それは、いつだって土方のことだけを見ている銀時でないと分からないほどのものだったが、銀時が彼に触ろうとした瞬間、ビクリと体を震わせるのだ。
本当にそれは微々たるもので、条件反射のようだから本人もそのことには気づいていない。
きっとあの時、ホテルに連れて行って無理矢理に事を運ぼうとした時の恐怖が、体から抜け切っていないのだろう。
分かっている。
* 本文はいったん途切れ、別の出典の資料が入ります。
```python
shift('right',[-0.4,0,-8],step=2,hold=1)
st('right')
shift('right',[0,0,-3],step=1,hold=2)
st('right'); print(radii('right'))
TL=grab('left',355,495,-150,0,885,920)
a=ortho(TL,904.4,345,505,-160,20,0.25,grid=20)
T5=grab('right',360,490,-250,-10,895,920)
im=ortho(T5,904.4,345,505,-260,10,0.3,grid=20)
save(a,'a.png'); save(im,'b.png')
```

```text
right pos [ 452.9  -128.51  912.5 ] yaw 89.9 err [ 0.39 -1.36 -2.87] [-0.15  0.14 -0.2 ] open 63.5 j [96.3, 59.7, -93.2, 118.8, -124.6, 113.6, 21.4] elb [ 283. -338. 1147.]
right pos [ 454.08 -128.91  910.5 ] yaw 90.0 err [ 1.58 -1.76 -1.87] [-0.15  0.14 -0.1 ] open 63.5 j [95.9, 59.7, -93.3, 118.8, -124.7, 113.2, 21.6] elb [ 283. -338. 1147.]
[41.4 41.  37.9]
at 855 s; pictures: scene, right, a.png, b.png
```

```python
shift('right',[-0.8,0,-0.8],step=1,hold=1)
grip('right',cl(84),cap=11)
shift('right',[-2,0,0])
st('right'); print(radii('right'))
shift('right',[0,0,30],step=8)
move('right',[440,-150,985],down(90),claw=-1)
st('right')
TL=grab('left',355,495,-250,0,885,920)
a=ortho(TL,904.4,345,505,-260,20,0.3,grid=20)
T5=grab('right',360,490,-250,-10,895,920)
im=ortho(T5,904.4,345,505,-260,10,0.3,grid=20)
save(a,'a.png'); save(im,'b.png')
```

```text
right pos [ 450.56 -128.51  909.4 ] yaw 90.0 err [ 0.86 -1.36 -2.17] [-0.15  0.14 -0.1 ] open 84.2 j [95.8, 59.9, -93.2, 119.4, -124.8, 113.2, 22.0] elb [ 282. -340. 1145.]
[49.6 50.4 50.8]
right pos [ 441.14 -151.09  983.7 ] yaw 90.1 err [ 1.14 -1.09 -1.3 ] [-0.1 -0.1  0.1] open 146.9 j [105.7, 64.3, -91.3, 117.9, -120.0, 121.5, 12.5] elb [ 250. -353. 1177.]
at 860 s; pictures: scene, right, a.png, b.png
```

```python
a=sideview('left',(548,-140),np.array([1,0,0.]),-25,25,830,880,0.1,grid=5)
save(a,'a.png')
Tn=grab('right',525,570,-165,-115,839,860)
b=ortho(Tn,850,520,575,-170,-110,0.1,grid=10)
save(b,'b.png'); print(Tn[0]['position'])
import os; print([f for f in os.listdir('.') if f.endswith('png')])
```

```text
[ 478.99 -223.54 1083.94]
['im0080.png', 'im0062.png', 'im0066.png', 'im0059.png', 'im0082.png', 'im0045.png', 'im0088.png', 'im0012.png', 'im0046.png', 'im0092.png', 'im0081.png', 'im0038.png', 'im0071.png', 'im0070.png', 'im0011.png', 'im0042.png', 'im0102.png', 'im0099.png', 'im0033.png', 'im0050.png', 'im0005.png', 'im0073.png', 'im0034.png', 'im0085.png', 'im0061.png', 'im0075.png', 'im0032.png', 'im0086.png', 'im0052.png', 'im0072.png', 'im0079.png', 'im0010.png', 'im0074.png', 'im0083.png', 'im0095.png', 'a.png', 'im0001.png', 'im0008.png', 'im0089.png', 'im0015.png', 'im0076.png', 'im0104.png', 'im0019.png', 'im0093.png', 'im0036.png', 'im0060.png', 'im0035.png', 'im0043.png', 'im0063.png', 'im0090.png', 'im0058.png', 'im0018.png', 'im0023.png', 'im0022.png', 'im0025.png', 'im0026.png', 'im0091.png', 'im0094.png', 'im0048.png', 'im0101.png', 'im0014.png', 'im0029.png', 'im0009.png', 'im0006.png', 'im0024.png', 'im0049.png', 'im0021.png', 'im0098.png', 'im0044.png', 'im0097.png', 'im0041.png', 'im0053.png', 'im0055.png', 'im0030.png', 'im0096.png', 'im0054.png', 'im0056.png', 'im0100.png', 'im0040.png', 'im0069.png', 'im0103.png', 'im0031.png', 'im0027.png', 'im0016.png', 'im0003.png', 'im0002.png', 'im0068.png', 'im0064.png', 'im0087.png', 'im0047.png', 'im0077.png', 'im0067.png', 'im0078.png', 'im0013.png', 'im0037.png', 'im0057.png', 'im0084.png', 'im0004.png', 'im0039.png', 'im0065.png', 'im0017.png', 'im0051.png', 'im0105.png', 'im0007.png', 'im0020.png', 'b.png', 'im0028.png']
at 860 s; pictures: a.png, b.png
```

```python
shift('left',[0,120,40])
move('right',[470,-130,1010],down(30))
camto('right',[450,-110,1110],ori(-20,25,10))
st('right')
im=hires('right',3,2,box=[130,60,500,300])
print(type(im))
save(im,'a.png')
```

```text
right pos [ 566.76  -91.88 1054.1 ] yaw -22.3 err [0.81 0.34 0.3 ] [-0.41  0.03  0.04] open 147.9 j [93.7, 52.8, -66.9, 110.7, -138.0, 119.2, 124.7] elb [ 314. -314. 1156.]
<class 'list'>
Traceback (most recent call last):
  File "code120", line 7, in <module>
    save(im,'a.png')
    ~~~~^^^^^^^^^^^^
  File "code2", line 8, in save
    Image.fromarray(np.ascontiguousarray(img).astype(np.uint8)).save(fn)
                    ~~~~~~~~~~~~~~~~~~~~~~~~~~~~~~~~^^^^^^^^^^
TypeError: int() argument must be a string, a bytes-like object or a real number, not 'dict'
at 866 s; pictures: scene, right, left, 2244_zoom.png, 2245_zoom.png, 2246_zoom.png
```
悪いのは自分だ。
勝手に彼の気持ちを推し量って、無理にあんな事しようとした自分が悪いのは分かっている。
しかし、銀時は本当に土方が好きなのだ。
好きで好きで堪らなくて、本当ならもうどこにも行かせたくない。
自分の腕の中にだけ閉じ込めて、傷付かないように護ってやりたい。
あの綺麗な瞳が誰かを見るなんて許せなかった。
他の誰かに笑い掛けてなんて欲しくない。
俺だけを見て。俺だけに微笑みかけて。俺以外とは誰とも喋らないで・・・。
どうしようもない独占欲が沸いて出て、銀時は苦しくなる。
しかしこんなに銀時は彼のことが好きなのに、きっと彼は銀時ほどは想ってくれていない。
彼は銀時のことを好きだと言ってくれたが、それはちゃんと他人への好きとは違う好きなのだろうか?
例えば、近藤や沖田や他の隊士たちへ向ける好きとは・・・。
この想いは恐らく一方通行なのだ。
銀時は彼の全てが欲しいのに、彼はそれを求めてくれない。

 こんな事なら、まだ片想いのほうがよかったかも・・・?

ヘタに自分のだ、と思っているから、全てが手に入らない事がもどかしい。
求めらもらえないことがこんなにも哀しい。

 好きなんだよ、愛してるんだよ、もうお前以外は何もいらないのに・・・

でもお前にとって俺は、単なるケーキ製造マシーンなんだろう?
そう思うと銀時はヘコんだ。

 好かれてはいる。でも、愛されてはいない。

彼は分かっていないかもしれないが、きっとそうだ。
それが銀時が、出した答えだった。
だからその日、かなり煮詰まっていたのだ。それはただの言い訳にしかならないが・・・。